Was your stomach pumped?
Omsk Airport Chief Medical Officer Vasily Sidorus has refused to confirm or deny this. All he said was “There was everything.”
If they had suspected food poisoning, the crew could have tried, says Israeli intensive care expert Mikhail Fremderman. “But that wouldn’t have helped in a case of organophosphate poisoning, which is what the Germans are talking about now.”

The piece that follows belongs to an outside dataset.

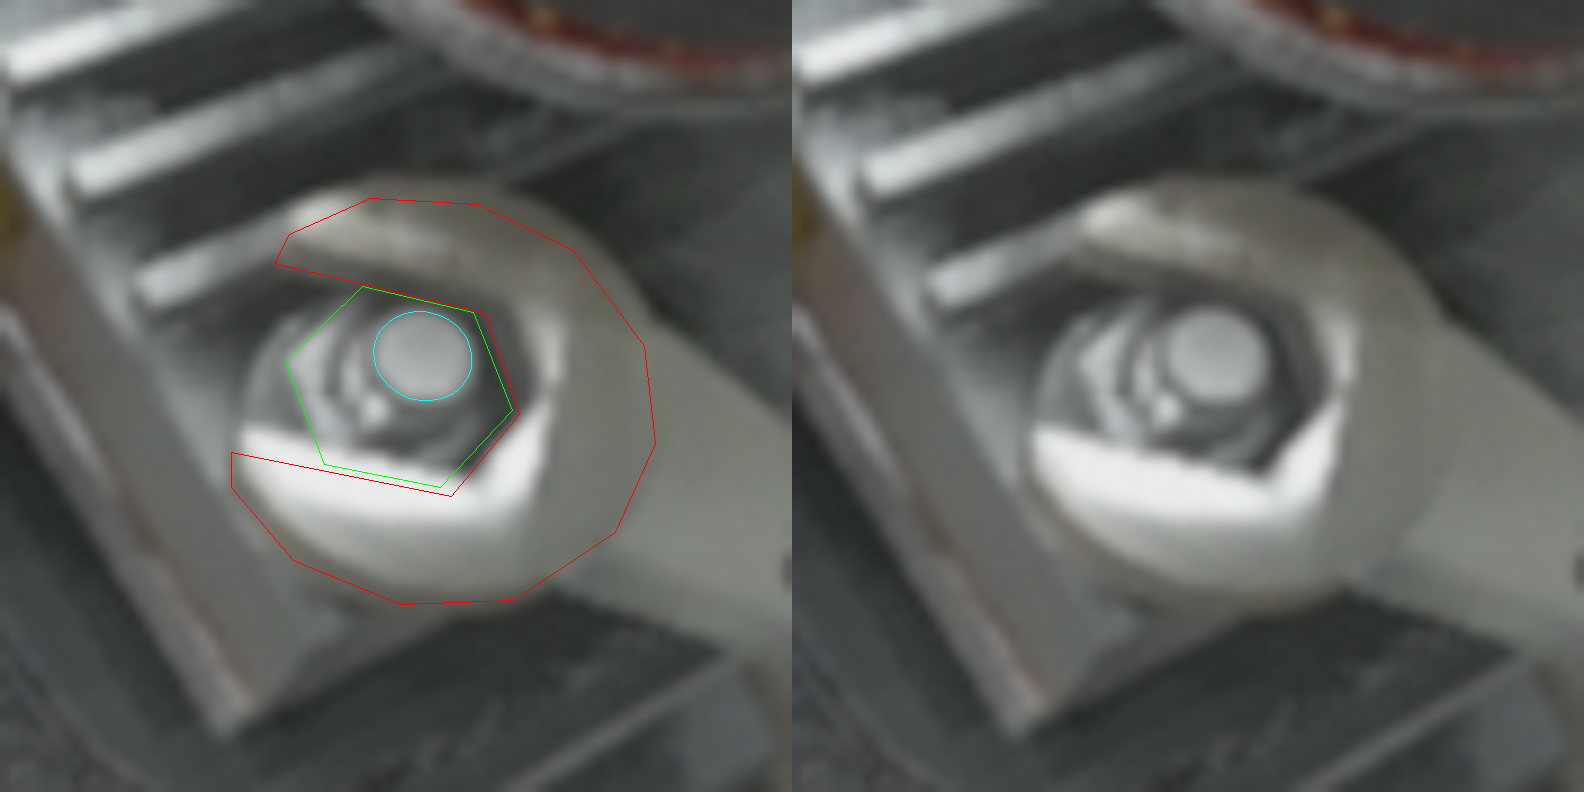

And if Mr. Navalny’s food or drink had been poisoned, dumping him would have represented a risk for those who offered him medical assistance, as well as those who cleaned the plane later.
At 09:01 Omsk time, the plane landed.
Airport medical personnel boarded the plane just two minutes after landing.
As soon as they examined Mr. Navalny, the doctors said “this is not a case for us, he needs intensive care,” recalls Mr. Nezhenets.
He then heard one of the medical staff call an ICU ambulance. They asked him to go directly to the landing zone, saying the patient was in serious condition.
He then overheard a doctor explain over the phone what color the plane was and tell the driver to park near the steps.
“We waited another 10 minutes for the ambulance to arrive,” he says. “During this time, the doctors took Navalny’s blood pressure and gave him an intravenous drip, but I think it was clear to them that it was of no use.”
Dr. Sidorus says that he did not treat Alexei Navalny personally, but that his colleagues did everything they could to save his life.
“It was difficult to understand what was going on since I couldn’t speak,” he says. “They did everything they had to do, saved a man’s life, and made sure he was transferred to a proper hospital.”
The passengers we spoke to believe that the doctors spent between 15 and 20 minutes examining Mr. Navalny on board the plane.
He was then taken off the plane and loaded onto an ambulance on his stretcher, which went directly to Omsk Emergency Hospital No. 1.
The plane was refueled and, after another half hour, it continued its journey to Moscow, Nezhenets told the BBC.
“When we landed at Moscow Domodedovo airport, several policemen and men in plain clothes entered the plane.
“They asked the passengers sitting in the rows closest to where Alexei had been sitting to stay, while the rest were free to go. Alexei had been sitting somewhere in the center of the plane, row 10 or 11.”
It seemed strange that the police were coming on board. “At the time, the case did not seem criminal. And yet here was the security service.”
‘Poisoned with Novichok’
For two days, the Omsk hospital kept Mr. Navalny in its acute poisoning department. Initially, they did not allow him to be flown to Germany, citing his unstable condition.
However, on August 22, he was airlifted to the Charité clinic in Berlin and two days later, German doctors said their tests showed that he had been poisoned.
Doctors in Omsk, including the chief physician of Emergency Hospital No. 1 and the chief toxicologist, insisted that no poisonous substances had been detected in Mr. Navalny’s body when he was under their care. They said that a metabolic disorder was a potential alternative diagnosis.
BBC Russian has asked the Omsk health authorities for a comment and a detailed account of the stay at Navalny hospital, but has received no response.